These Gnostics, the earliest of our Christian era, held: "That the supreme
Aeon, having emitted other Aeons out of himself, one of them, a female,
Prunnikos (concupiscence), descended into the chaos, whence, unable to
escape, she remained suspended in the mid-space, being too clogged by matter
to return above, and not falling lower where there was nothing in affinity
with her nature.

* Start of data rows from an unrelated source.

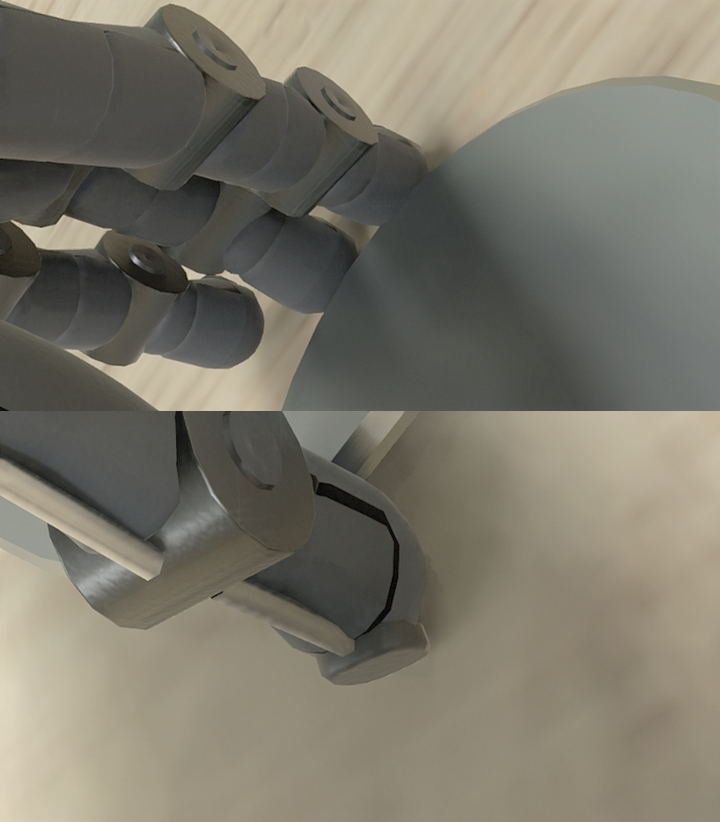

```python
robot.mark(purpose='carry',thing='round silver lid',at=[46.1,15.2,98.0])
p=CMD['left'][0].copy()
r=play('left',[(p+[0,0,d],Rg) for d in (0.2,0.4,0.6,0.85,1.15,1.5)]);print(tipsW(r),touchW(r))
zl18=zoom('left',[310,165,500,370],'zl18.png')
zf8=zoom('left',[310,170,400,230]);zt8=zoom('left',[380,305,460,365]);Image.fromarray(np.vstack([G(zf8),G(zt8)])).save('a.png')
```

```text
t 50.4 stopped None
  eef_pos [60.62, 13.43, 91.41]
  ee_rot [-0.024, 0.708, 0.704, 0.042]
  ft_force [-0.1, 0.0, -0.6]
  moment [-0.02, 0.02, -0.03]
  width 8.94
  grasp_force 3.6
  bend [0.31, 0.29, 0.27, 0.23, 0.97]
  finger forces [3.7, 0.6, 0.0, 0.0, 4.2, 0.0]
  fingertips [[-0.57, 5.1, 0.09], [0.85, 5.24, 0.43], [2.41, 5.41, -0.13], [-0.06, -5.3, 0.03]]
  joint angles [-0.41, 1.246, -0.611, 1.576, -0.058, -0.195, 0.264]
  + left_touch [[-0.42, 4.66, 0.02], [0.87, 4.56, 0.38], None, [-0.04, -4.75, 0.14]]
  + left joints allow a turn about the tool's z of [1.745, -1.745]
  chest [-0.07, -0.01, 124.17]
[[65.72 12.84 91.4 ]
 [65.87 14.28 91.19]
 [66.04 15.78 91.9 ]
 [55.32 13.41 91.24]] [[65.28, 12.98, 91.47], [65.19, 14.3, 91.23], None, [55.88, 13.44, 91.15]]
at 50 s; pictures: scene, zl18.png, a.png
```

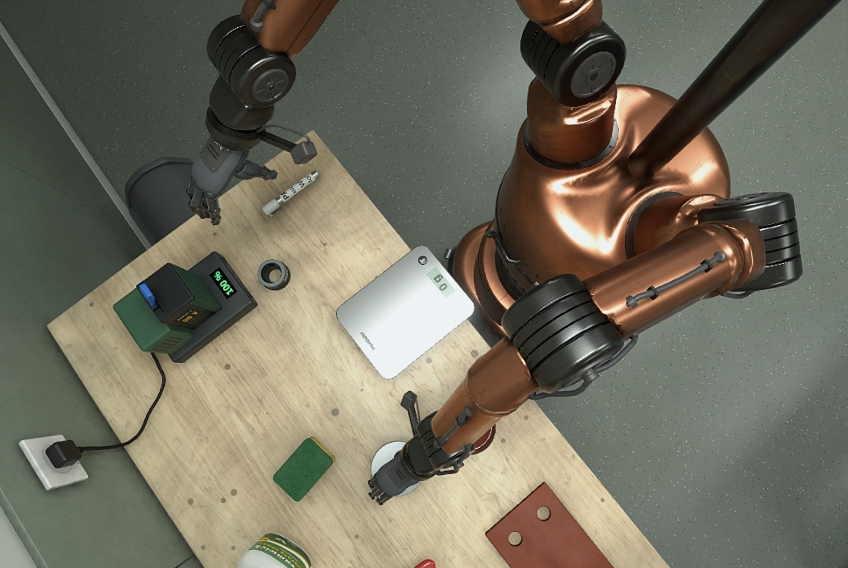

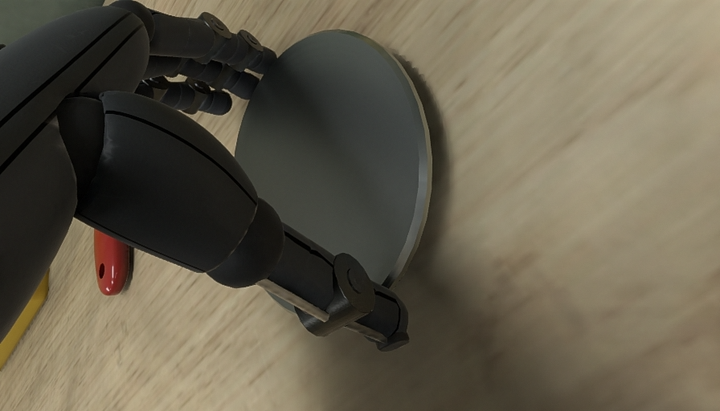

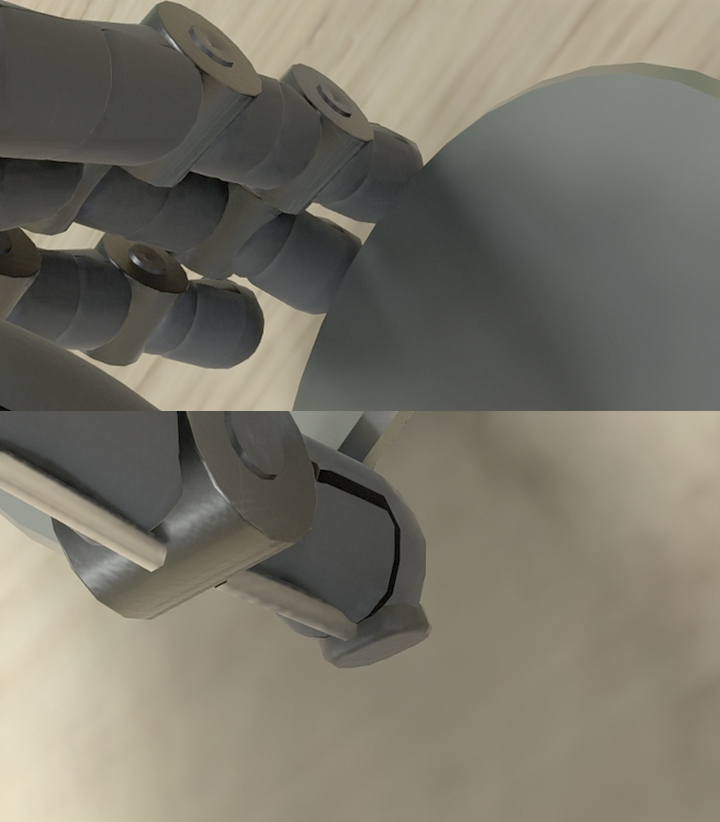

She then produced her son Ilda-Baoth, the God of the Jews,
who, in his turn, produced seven Aeons, or angels, 4 who created the seven
heavens."



In this plurality of heavens the Christians believed from the first, for we
find Paul teaching, of their existence and speaking of a man "caught up to
the third heaven" (11 Cor. 13). 



"From these seven angels Ilda-Baoth shut up all that was above him, lest
they should know of anything superior to himself." 5 They then created man
in the image of their Father,", but prone and crawling on the earth like a
worm. But the heavenly mother, Prunnikos, wishing to deprive Ilda-Baoth of
the power with which she had unwittingly endowed him, infused into man a
celestial spark-the spirit. Immediately man rose upon his feet, soared in
mind beyond the limits of the seven spheres, and glorified the Supreme
Father. Him that is above Ilda-Baoth. Hence, the latter, full of jealousy,
cast down his eyes upon the lowest stratum of matter, and begot a potency in
the form of a serpent, whom they (the Ophites) call his son. Eve, obeying
him as the son of God, was persuaded to eat of the Tree of Knowledge.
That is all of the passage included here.